The key is understanding local problems and working closely with the community to assist with local issues as well as to improve water quality in the bay, according to Fowler. This might include working with a farmer to move a barn because it is in danger of falling into a river or developing projects to keep cows out of streams to reduce disease and water quality impacts.

“Part of it is how you help someone understand that their most vulnerable areas are also the most ecologically sensitive areas,” Fowler said. “By solving smaller local challenges, we are slowly making progress in addressing the issues in both local watersheds and the bay.”

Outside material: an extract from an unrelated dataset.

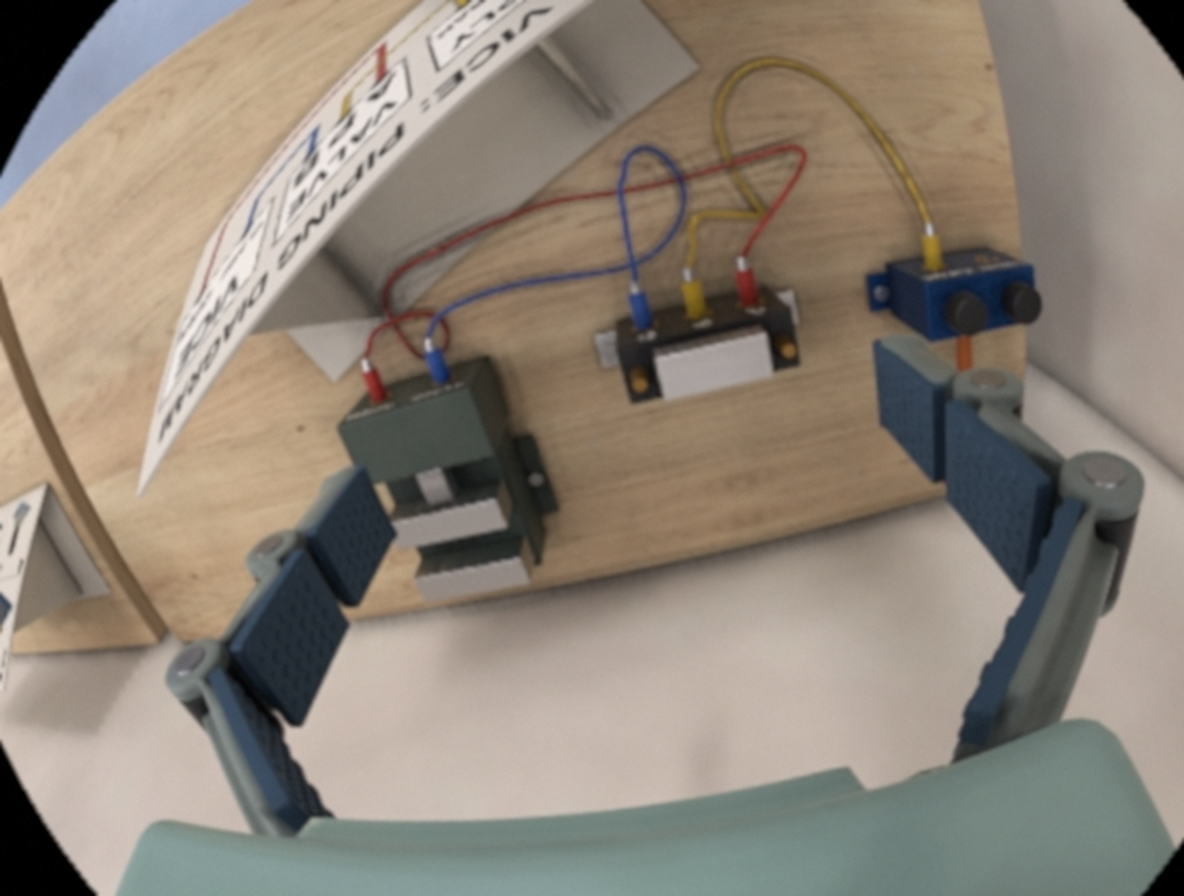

One issue that has been identified is that the programs which incentivize the installation of buffers do not always resonate with their target audience.

“If you have an entire set of federal programs aimed at ecosystem restoration and you are using federal payments to incentivize it and 25 percent of the population is Amish, you have a program that doesn’t fit,” said Fowler, who added the Amish, due to their religious beliefs, do not receive support from federal programs.

Fowler stressed that whatever the solution, it must be something that can be implemented quickly and can be scaled up just as fast to meet the impending 2025 goal.

“The goal of the workshop was to have implementable science that makes a difference as well as to normalize riparian buffers in agriculture,” Fowler said. “And if we can figure out how to make a difference locally, Pennsylvania has the potential for guiding how the world can address what is a critical global question.”

The workshop was held in November with the Chesapeake Bay Program’s Scientific and Technical Advisory Committee (STAC). The Chesapeake Bay Program is a partnership made up of federal and state agencies, local governments, non-profit organizations and academic institutions. The workshop was facilitated by Fowler and Tom Richard, director of IEE. Veronika Vazhnik and Stephanie Herbstritt, both Penn State doctoral students in Agricultural and Biological Engineering, were key organizers.

Following the workshop, the workshop’s advisory committee plans to distill the lessons learned into a workshop report for STAC. Results from the workshop will help inform the Chesapeake Bay Program and ultimately the governors of the participating states. Materials from the workshop, including a preliminary webinar, are available online.